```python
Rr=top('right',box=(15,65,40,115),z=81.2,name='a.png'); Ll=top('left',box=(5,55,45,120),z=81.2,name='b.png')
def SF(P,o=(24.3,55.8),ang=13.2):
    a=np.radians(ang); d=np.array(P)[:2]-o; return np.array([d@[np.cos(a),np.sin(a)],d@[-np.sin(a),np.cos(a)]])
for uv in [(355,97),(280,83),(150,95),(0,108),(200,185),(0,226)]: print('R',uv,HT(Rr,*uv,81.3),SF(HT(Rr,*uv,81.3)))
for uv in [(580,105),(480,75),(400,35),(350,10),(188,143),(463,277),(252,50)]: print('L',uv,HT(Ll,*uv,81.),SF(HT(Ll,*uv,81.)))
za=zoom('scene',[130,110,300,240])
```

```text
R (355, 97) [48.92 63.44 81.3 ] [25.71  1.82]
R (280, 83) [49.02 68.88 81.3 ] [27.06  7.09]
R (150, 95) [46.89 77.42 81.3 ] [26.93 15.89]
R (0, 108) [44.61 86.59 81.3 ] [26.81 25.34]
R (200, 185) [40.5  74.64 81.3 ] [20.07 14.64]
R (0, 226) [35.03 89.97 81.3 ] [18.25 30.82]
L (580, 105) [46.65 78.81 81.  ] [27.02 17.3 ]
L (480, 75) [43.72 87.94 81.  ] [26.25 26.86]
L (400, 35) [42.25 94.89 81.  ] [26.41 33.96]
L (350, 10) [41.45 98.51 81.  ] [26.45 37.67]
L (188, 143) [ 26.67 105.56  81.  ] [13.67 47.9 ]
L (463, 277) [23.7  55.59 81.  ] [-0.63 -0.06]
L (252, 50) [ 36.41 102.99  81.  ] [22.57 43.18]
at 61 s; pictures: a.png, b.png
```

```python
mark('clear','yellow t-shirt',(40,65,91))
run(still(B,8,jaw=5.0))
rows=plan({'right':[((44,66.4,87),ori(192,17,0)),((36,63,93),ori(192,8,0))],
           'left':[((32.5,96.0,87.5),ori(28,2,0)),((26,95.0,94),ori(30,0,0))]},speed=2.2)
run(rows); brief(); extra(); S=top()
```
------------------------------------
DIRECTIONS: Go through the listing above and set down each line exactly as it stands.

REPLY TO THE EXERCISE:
```python
Rr=top('right',box=(15,65,40,115),z=81.2,name='a.png'); Ll=top('left',box=(5,55,45,120),z=81.2,name='b.png')
def SF(P,o=(24.3,55.8),ang=13.2):
    a=np.radians(ang); d=np.array(P)[:2]-o; return np.array([d@[np.cos(a),np.sin(a)],d@[-np.sin(a),np.cos(a)]])
for uv in [(355,97),(280,83),(150,95),(0,108),(200,185),(0,226)]: print('R',uv,HT(Rr,*uv,81.3),SF(HT(Rr,*uv,81.3)))
for uv in [(580,105),(480,75),(400,35),(350,10),(188,143),(463,277),(252,50)]: print('L',uv,HT(Ll,*uv,81.),SF(HT(Ll,*uv,81.)))
za=zoom('scene',[130,110,300,240])
```

```text
R (355, 97) [48.92 63.44 81.3 ] [25.71  1.82]
R (280, 83) [49.02 68.88 81.3 ] [27.06  7.09]
R (150, 95) [46.89 77.42 81.3 ] [26.93 15.89]
R (0, 108) [44.61 86.59 81.3 ] [26.81 25.34]
R (200, 185) [40.5  74.64 81.3 ] [20.07 14.64]
R (0, 226) [35.03 89.97 81.3 ] [18.25 30.82]
L (580, 105) [46.65 78.81 81.  ] [27.02 17.3 ]
L (480, 75) [43.72 87.94 81.  ] [26.25 26.86]
L (400, 35) [42.25 94.89 81.  ] [26.41 33.96]
L (350, 10) [41.45 98.51 81.  ] [26.45 37.67]
L (188, 143) [ 26.67 105.56  81.  ] [13.67 47.9 ]
L (463, 277) [23.7  55.59 81.  ] [-0.63 -0.06]
L (252, 50) [ 36.41 102.99  81.  ] [22.57 43.18]
at 61 s; pictures: a.png, b.png
```

```python
mark('clear','yellow t-shirt',(40,65,91))
run(still(B,8,jaw=5.0))
rows=plan({'right':[((44,66.4,87),ori(192,17,0)),((36,63,93),ori(192,8,0))],
           'left':[((32.5,96.0,87.5),ori(28,2,0)),((26,95.0,94),ori(30,0,0))]},speed=2.2)
run(rows); brief(); extra(); S=top()
```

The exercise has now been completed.